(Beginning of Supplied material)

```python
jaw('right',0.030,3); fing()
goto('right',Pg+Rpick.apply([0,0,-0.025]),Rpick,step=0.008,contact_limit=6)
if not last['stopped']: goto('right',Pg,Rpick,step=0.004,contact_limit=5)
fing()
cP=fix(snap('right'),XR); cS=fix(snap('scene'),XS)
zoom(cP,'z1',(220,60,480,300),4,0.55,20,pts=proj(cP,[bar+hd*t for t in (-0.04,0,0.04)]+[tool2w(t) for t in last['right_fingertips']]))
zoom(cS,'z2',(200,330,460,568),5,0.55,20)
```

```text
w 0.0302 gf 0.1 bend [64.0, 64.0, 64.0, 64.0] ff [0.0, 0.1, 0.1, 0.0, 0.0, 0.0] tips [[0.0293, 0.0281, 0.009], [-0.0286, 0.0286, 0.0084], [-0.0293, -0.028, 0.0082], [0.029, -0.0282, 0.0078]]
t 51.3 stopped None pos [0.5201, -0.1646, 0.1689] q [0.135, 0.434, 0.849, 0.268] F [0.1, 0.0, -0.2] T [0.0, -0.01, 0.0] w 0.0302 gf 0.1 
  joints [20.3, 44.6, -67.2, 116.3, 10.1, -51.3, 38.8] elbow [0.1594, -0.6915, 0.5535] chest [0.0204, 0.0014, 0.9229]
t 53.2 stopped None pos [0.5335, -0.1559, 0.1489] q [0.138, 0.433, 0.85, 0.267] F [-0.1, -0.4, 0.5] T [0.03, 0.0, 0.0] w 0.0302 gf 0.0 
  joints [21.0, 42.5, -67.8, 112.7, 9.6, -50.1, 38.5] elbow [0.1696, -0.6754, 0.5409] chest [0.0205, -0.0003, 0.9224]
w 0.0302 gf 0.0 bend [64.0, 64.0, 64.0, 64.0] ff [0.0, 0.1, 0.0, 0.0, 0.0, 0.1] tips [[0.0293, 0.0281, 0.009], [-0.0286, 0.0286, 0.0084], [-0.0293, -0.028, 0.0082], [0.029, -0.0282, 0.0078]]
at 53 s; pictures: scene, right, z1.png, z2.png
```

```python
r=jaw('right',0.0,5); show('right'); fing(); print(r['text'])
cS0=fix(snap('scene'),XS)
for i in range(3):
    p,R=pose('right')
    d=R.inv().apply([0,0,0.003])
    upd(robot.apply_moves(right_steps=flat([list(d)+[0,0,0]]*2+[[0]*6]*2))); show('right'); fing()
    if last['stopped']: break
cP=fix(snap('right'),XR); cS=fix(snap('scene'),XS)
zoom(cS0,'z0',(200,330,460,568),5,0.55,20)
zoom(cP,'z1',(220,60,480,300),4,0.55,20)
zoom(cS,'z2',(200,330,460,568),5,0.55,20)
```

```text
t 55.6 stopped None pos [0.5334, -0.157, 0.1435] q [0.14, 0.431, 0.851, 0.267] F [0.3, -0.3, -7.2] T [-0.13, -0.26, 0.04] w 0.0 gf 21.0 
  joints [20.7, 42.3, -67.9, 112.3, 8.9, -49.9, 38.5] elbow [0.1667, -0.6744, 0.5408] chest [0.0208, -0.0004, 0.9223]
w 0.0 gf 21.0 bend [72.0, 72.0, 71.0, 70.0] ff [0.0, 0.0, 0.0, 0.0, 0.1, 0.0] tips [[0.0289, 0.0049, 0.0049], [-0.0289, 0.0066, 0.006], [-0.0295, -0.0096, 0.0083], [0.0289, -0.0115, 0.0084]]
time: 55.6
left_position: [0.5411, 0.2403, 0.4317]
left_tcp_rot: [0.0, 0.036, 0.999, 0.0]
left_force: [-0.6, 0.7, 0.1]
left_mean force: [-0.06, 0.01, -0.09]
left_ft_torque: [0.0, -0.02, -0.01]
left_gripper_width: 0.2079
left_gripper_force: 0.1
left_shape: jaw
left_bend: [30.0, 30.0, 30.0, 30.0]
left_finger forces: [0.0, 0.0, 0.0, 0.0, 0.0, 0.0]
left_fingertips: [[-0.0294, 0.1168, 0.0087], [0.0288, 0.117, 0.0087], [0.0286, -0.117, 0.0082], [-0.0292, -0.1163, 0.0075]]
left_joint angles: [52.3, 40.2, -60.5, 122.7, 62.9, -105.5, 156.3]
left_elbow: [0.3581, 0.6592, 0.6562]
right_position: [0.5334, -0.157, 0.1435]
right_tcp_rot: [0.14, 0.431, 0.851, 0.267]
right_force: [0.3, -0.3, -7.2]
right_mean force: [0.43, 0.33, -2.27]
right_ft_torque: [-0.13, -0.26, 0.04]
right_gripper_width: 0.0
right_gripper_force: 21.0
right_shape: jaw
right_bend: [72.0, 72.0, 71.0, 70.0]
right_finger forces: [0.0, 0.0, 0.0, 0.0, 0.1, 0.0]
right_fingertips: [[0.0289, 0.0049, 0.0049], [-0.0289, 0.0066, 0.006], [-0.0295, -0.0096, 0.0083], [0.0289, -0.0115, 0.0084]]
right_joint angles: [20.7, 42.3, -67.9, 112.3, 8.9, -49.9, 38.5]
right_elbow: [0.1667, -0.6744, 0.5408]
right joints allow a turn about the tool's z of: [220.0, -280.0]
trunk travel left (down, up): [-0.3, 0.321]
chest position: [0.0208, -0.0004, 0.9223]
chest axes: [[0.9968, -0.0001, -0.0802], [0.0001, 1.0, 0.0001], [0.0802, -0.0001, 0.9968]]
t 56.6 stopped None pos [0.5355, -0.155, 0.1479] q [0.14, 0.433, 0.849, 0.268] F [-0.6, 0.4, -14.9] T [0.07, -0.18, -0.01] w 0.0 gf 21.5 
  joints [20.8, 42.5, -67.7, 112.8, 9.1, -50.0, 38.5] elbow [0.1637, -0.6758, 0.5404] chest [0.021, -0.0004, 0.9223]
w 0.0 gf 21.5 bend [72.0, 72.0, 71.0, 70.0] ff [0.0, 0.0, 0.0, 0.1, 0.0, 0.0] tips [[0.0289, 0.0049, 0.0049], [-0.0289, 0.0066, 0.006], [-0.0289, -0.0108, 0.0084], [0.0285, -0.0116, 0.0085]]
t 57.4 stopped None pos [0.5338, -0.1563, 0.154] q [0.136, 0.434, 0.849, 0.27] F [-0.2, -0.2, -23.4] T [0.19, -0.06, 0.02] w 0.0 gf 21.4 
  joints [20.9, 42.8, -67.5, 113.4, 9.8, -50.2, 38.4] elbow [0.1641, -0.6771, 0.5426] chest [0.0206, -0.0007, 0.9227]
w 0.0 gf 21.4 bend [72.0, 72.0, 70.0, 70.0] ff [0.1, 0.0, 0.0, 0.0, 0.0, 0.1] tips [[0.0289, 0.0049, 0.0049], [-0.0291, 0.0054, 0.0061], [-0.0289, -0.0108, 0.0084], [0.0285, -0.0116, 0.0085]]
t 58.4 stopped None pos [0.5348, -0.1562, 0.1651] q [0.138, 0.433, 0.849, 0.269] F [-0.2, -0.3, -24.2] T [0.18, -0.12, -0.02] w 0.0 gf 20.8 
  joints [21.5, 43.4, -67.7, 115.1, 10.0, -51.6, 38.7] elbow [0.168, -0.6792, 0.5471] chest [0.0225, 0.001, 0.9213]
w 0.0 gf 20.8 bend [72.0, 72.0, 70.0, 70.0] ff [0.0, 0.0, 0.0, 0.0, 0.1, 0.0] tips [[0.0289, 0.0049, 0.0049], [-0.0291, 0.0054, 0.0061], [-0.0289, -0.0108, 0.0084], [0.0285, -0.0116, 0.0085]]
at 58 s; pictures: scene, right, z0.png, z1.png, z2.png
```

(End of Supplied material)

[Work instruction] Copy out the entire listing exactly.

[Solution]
```python
jaw('right',0.030,3); fing()
goto('right',Pg+Rpick.apply([0,0,-0.025]),Rpick,step=0.008,contact_limit=6)
if not last['stopped']: goto('right',Pg,Rpick,step=0.004,contact_limit=5)
fing()
cP=fix(snap('right'),XR); cS=fix(snap('scene'),XS)
zoom(cP,'z1',(220,60,480,300),4,0.55,20,pts=proj(cP,[bar+hd*t for t in (-0.04,0,0.04)]+[tool2w(t) for t in last['right_fingertips']]))
zoom(cS,'z2',(200,330,460,568),5,0.55,20)
```

```text
w 0.0302 gf 0.1 bend [64.0, 64.0, 64.0, 64.0] ff [0.0, 0.1, 0.1, 0.0, 0.0, 0.0] tips [[0.0293, 0.0281, 0.009], [-0.0286, 0.0286, 0.0084], [-0.0293, -0.028, 0.0082], [0.029, -0.0282, 0.0078]]
t 51.3 stopped None pos [0.5201, -0.1646, 0.1689] q [0.135, 0.434, 0.849, 0.268] F [0.1, 0.0, -0.2] T [0.0, -0.01, 0.0] w 0.0302 gf 0.1 
  joints [20.3, 44.6, -67.2, 116.3, 10.1, -51.3, 38.8] elbow [0.1594, -0.6915, 0.5535] chest [0.0204, 0.0014, 0.9229]
t 53.2 stopped None pos [0.5335, -0.1559, 0.1489] q [0.138, 0.433, 0.85, 0.267] F [-0.1, -0.4, 0.5] T [0.03, 0.0, 0.0] w 0.0302 gf 0.0 
  joints [21.0, 42.5, -67.8, 112.7, 9.6, -50.1, 38.5] elbow [0.1696, -0.6754, 0.5409] chest [0.0205, -0.0003, 0.9224]
w 0.0302 gf 0.0 bend [64.0, 64.0, 64.0, 64.0] ff [0.0, 0.1, 0.0, 0.0, 0.0, 0.1] tips [[0.0293, 0.0281, 0.009], [-0.0286, 0.0286, 0.0084], [-0.0293, -0.028, 0.0082], [0.029, -0.0282, 0.0078]]
at 53 s; pictures: scene, right, z1.png, z2.png
```

```python
r=jaw('right',0.0,5); show('right'); fing(); print(r['text'])
cS0=fix(snap('scene'),XS)
for i in range(3):
    p,R=pose('right')
    d=R.inv().apply([0,0,0.003])
    upd(robot.apply_moves(right_steps=flat([list(d)+[0,0,0]]*2+[[0]*6]*2))); show('right'); fing()
    if last['stopped']: break
cP=fix(snap('right'),XR); cS=fix(snap('scene'),XS)
zoom(cS0,'z0',(200,330,460,568),5,0.55,20)
zoom(cP,'z1',(220,60,480,300),4,0.55,20)
zoom(cS,'z2',(200,330,460,568),5,0.55,20)
```

```text
t 55.6 stopped None pos [0.5334, -0.157, 0.1435] q [0.14, 0.431, 0.851, 0.267] F [0.3, -0.3, -7.2] T [-0.13, -0.26, 0.04] w 0.0 gf 21.0 
  joints [20.7, 42.3, -67.9, 112.3, 8.9, -49.9, 38.5] elbow [0.1667, -0.6744, 0.5408] chest [0.0208, -0.0004, 0.9223]
w 0.0 gf 21.0 bend [72.0, 72.0, 71.0, 70.0] ff [0.0, 0.0, 0.0, 0.0, 0.1, 0.0] tips [[0.0289, 0.0049, 0.0049], [-0.0289, 0.0066, 0.006], [-0.0295, -0.0096, 0.0083], [0.0289, -0.0115, 0.0084]]
time: 55.6
left_position: [0.5411, 0.2403, 0.4317]
left_tcp_rot: [0.0, 0.036, 0.999, 0.0]
left_force: [-0.6, 0.7, 0.1]
left_mean force: [-0.06, 0.01, -0.09]
left_ft_torque: [0.0, -0.02, -0.01]
left_gripper_width: 0.2079
left_gripper_force: 0.1
left_shape: jaw
left_bend: [30.0, 30.0, 30.0, 30.0]
left_finger forces: [0.0, 0.0, 0.0, 0.0, 0.0, 0.0]
left_fingertips: [[-0.0294, 0.1168, 0.0087], [0.0288, 0.117, 0.0087], [0.0286, -0.117, 0.0082], [-0.0292, -0.1163, 0.0075]]
left_joint angles: [52.3, 40.2, -60.5, 122.7, 62.9, -105.5, 156.3]
left_elbow: [0.3581, 0.6592, 0.6562]
right_position: [0.5334, -0.157, 0.1435]
right_tcp_rot: [0.14, 0.431, 0.851, 0.267]
right_force: [0.3, -0.3, -7.2]
right_mean force: [0.43, 0.33, -2.27]
right_ft_torque: [-0.13, -0.26, 0.04]
right_gripper_width: 0.0
right_gripper_force: 21.0
right_shape: jaw
right_bend: [72.0, 72.0, 71.0, 70.0]
right_finger forces: [0.0, 0.0, 0.0, 0.0, 0.1, 0.0]
right_fingertips: [[0.0289, 0.0049, 0.0049], [-0.0289, 0.0066, 0.006], [-0.0295, -0.0096, 0.0083], [0.0289, -0.0115, 0.0084]]
right_joint angles: [20.7, 42.3, -67.9, 112.3, 8.9, -49.9, 38.5]
right_elbow: [0.1667, -0.6744, 0.5408]
right joints allow a turn about the tool's z of: [220.0, -280.0]
trunk travel left (down, up): [-0.3, 0.321]
chest position: [0.0208, -0.0004, 0.9223]
chest axes: [[0.9968, -0.0001, -0.0802], [0.0001, 1.0, 0.0001], [0.0802, -0.0001, 0.9968]]
t 56.6 stopped None pos [0.5355, -0.155, 0.1479] q [0.14, 0.433, 0.849, 0.268] F [-0.6, 0.4, -14.9] T [0.07, -0.18, -0.01] w 0.0 gf 21.5 
  joints [20.8, 42.5, -67.7, 112.8, 9.1, -50.0, 38.5] elbow [0.1637, -0.6758, 0.5404] chest [0.021, -0.0004, 0.9223]
w 0.0 gf 21.5 bend [72.0, 72.0, 71.0, 70.0] ff [0.0, 0.0, 0.0, 0.1, 0.0, 0.0] tips [[0.0289, 0.0049, 0.0049], [-0.0289, 0.0066, 0.006], [-0.0289, -0.0108, 0.0084], [0.0285, -0.0116, 0.0085]]
t 57.4 stopped None pos [0.5338, -0.1563, 0.154] q [0.136, 0.434, 0.849, 0.27] F [-0.2, -0.2, -23.4] T [0.19, -0.06, 0.02] w 0.0 gf 21.4 
  joints [20.9, 42.8, -67.5, 113.4, 9.8, -50.2, 38.4] elbow [0.1641, -0.6771, 0.5426] chest [0.0206, -0.0007, 0.9227]
w 0.0 gf 21.4 bend [72.0, 72.0, 70.0, 70.0] ff [0.1, 0.0, 0.0, 0.0, 0.0, 0.1] tips [[0.0289, 0.0049, 0.0049], [-0.0291, 0.0054, 0.0061], [-0.0289, -0.0108, 0.0084], [0.0285, -0.0116, 0.0085]]
t 58.4 stopped None pos [0.5348, -0.1562, 0.1651] q [0.138, 0.433, 0.849, 0.269] F [-0.2, -0.3, -24.2] T [0.18, -0.12, -0.02] w 0.0 gf 20.8 
  joints [21.5, 43.4, -67.7, 115.1, 10.0, -51.6, 38.7] elbow [0.168, -0.6792, 0.5471] chest [0.0225, 0.001, 0.9213]
w 0.0 gf 20.8 bend [72.0, 72.0, 70.0, 70.0] ff [0.0, 0.0, 0.0, 0.0, 0.1, 0.0] tips [[0.0289, 0.0049, 0.0049], [-0.0291, 0.0054, 0.0061], [-0.0289, -0.0108, 0.0084], [0.0285, -0.0116, 0.0085]]
at 58 s; pictures: scene, right, z0.png, z1.png, z2.png
```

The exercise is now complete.